IBD and Eating Disorders: Control, Fear, and Survival

by Michelle Garber (California, U.S.A.)

An empty pink-orange plate with a knife and fork on a white background. The plate and utensils have some food remnants left on them, as though they were recently used.

Content Warning: this article discusses eating disorders and topics such as food restriction, binge eating, and body dysmorphia.

For as long as I can remember, food has never been just food. It has been comfort, control, fear, shame, and even the sole measure of my worth. I began struggling with disordered eating as a child, long before I knew anything about Inflammatory Bowel Disease (IBD) or ulcerative colitis—the chronic illness that would later reshape my relationship with my body all over again.

My earliest battle was with anorexia nervosa. I was only around twelve when I began restricting food, counting every calorie, and chasing the illusion of control that came with watching the number on the scale drop. Almost no one knew. The secrecy was part of the sickness—the quiet shame that thrived in silence. It felt safer that way. In a strange way, that shame felt familiar when I was later diagnosed with IBD. Both conditions carried a stigma. Anorexia was whispered about in terms of vanity and control, and conversations about IBD were avoided altogether because they involved the "uncomfortable" topics of bowels, bathrooms, and bodies.

By my senior year of high school, I had relapsed in terms of my anorexia. With prom and graduation approaching, I wanted to "feel confident" in my own skin, but my desire for control quickly turned into obsession again.
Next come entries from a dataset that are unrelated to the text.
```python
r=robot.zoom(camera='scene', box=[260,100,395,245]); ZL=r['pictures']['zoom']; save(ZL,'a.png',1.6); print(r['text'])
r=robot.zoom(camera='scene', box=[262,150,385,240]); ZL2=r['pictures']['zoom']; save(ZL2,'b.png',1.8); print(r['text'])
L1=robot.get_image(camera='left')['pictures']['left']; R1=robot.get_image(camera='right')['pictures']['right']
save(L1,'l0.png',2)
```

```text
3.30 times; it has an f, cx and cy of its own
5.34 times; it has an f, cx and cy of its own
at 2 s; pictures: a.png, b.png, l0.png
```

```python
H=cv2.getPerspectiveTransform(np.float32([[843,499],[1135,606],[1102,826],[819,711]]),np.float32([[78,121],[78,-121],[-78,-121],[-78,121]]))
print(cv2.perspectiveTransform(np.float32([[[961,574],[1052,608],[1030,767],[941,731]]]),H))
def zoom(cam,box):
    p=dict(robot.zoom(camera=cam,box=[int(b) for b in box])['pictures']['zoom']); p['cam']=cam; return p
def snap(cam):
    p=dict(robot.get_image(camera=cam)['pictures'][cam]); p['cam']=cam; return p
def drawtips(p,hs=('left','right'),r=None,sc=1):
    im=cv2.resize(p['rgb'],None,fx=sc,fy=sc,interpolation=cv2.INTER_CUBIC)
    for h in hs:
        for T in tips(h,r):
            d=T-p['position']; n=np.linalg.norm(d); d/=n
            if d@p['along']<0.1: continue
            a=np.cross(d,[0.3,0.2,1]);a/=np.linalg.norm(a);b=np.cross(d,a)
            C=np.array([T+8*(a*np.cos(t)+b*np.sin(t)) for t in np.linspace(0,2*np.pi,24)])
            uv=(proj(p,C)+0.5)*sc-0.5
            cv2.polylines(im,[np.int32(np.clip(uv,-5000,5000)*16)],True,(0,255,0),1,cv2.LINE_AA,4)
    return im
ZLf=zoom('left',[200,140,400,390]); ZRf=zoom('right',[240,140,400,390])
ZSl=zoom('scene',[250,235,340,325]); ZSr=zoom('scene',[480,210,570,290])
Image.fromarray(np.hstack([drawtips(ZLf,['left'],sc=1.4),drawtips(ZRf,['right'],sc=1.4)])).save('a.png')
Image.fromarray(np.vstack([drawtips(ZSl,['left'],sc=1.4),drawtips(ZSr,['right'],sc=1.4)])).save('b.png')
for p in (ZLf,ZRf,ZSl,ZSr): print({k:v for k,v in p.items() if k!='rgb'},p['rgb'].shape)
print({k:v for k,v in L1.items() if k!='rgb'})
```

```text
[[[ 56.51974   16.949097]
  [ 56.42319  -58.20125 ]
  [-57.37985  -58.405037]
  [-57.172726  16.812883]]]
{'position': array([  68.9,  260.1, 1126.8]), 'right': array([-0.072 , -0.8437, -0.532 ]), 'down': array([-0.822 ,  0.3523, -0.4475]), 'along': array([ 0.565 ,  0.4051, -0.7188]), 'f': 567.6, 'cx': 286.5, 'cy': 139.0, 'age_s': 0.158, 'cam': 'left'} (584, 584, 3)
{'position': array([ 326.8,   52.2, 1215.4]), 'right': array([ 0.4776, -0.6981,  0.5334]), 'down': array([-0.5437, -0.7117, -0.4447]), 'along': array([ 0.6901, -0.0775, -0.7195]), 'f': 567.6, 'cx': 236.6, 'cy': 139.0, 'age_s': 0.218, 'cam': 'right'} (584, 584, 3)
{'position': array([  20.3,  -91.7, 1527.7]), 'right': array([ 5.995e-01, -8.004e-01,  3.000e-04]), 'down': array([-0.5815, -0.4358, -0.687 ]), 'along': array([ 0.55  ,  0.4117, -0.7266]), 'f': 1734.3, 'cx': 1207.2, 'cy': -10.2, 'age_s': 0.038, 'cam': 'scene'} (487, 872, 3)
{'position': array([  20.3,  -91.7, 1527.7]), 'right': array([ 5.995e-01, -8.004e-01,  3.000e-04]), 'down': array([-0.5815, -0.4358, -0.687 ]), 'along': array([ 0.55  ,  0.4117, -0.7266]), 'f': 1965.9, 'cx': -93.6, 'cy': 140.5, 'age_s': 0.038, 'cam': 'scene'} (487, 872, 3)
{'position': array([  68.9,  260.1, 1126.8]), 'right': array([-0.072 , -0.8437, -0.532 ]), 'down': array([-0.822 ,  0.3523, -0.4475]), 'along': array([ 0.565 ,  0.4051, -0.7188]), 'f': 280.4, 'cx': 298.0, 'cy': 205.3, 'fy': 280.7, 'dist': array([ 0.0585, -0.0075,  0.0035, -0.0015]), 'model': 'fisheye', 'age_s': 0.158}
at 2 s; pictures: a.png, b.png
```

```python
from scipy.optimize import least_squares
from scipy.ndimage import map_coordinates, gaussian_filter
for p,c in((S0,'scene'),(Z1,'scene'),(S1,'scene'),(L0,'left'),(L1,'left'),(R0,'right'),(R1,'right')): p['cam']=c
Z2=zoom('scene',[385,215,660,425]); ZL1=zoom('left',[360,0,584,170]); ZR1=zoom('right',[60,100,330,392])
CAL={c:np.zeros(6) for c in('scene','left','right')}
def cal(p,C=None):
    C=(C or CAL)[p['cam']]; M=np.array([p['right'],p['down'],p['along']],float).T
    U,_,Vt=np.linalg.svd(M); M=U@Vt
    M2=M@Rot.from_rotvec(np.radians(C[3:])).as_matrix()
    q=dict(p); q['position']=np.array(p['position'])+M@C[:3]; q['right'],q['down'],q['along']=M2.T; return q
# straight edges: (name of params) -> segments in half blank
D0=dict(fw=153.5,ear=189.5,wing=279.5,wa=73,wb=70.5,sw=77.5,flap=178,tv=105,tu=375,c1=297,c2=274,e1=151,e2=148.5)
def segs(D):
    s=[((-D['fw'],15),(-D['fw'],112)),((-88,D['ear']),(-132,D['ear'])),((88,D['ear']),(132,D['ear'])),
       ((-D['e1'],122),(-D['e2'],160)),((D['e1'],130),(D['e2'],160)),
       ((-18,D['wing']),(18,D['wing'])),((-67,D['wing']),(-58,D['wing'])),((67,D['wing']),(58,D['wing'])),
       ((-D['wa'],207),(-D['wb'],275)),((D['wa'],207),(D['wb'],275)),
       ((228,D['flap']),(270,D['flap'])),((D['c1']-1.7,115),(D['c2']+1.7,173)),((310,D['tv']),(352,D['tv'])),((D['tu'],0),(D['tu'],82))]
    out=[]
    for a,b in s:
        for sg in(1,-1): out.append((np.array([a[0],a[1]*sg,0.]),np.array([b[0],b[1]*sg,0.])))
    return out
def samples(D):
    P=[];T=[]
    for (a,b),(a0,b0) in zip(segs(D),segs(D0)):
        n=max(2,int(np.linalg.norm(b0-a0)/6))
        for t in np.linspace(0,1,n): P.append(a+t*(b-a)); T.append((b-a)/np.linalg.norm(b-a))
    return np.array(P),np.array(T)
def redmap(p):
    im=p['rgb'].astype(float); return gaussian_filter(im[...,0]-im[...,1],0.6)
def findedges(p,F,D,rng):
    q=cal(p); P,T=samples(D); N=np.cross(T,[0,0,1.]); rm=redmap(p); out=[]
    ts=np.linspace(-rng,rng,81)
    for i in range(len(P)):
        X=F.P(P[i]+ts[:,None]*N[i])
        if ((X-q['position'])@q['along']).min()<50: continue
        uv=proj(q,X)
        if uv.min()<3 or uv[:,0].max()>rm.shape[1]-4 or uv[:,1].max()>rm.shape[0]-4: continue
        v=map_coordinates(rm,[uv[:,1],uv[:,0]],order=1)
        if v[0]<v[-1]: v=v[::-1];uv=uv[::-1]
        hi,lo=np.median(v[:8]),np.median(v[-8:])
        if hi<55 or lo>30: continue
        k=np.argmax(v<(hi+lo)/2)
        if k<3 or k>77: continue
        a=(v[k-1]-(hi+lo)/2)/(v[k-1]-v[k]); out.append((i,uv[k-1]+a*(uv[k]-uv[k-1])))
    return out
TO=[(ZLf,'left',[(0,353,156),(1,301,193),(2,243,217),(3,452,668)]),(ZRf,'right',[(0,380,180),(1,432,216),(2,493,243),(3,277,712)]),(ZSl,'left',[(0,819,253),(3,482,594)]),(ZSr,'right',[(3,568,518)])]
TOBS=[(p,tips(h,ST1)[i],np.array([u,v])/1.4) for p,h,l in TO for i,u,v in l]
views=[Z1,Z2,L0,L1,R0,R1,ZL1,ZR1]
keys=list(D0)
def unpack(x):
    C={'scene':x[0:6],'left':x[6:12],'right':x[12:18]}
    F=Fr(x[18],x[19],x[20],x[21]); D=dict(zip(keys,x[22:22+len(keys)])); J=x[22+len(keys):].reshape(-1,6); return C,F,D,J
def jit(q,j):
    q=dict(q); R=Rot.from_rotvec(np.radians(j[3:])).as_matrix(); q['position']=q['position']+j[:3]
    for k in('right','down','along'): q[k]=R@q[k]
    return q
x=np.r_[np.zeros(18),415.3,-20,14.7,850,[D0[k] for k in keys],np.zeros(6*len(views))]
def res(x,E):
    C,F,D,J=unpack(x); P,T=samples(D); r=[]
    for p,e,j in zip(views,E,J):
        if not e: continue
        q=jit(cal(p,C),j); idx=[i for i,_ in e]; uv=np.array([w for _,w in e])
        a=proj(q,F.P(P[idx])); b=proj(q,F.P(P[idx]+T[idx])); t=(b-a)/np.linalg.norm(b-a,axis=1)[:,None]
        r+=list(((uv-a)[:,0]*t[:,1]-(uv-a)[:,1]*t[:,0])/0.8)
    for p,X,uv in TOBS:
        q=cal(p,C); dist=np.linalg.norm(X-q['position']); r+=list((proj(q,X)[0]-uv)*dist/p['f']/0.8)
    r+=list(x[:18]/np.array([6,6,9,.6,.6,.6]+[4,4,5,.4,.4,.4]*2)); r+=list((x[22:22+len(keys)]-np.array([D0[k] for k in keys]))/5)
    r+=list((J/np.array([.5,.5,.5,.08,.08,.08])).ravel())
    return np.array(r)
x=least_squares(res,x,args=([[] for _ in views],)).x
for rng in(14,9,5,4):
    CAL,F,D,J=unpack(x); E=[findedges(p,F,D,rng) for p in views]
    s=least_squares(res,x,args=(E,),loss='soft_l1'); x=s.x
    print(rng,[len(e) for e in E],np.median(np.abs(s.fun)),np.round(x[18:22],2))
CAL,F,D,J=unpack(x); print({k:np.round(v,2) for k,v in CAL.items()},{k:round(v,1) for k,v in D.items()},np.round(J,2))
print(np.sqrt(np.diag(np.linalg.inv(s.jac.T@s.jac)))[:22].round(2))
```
I convinced myself that going vegan and gluten-free would "clear my acne" and "make me healthier." When it didn't, though, I continued anyway. I continued because I had found something else: the rush of watching the scale drop again. I told myself that it was about health, but deep down, it was about control, perfection, and fear.

When COVID hit, prom and graduation vanished, but my eating disorder didn't. Even though I eventually abandoned the vegan diet, my restriction continued. My hair began falling out in clumps. I was so weak that I needed to be pushed in a wheelchair on family walks and through grocery store aisles. Still, I clung to denial, blaming my fatigue and hair loss on my thyroid. I wasn't ready to admit that I was sick again—not from a medical condition, but from the same mental illness I thought I had conquered.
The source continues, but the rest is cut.